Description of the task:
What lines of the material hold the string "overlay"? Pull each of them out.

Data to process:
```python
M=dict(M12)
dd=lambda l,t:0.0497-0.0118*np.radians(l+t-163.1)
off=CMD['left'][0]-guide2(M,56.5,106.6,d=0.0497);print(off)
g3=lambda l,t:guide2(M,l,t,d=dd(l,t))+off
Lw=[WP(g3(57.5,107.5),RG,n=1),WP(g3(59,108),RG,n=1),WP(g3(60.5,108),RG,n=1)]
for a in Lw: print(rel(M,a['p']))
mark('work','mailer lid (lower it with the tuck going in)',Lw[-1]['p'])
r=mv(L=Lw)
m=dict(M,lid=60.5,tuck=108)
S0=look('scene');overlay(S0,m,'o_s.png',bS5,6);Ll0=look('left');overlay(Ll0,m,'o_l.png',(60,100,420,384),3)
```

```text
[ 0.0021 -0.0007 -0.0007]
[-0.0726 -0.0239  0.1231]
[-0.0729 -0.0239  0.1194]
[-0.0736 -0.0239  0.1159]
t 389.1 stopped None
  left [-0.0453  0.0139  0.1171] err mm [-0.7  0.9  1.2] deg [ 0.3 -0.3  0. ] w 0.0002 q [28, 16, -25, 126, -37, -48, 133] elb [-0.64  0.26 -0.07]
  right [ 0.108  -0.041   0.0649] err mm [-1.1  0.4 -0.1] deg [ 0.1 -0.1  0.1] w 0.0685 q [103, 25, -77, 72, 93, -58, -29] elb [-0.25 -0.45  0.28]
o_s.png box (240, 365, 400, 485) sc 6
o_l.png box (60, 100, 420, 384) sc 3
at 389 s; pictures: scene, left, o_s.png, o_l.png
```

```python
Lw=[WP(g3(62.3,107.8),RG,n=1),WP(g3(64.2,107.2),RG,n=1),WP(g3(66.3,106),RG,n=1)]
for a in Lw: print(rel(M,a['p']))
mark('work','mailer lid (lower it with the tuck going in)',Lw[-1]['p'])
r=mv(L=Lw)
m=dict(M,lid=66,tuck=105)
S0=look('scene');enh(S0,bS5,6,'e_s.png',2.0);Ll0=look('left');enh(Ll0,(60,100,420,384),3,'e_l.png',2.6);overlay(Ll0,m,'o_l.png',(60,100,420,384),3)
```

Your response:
S0=look('scene');overlay(S0,m,'o_s.png',bS5,6);Ll0=look('left');overlay(Ll0,m,'o_l.png',(60,100,420,384),3)
S0=look('scene');enh(S0,bS5,6,'e_s.png',2.0);Ll0=look('left');enh(Ll0,(60,100,420,384),3,'e_l.png',2.6);overlay(Ll0,m,'o_l.png',(60,100,420,384),3)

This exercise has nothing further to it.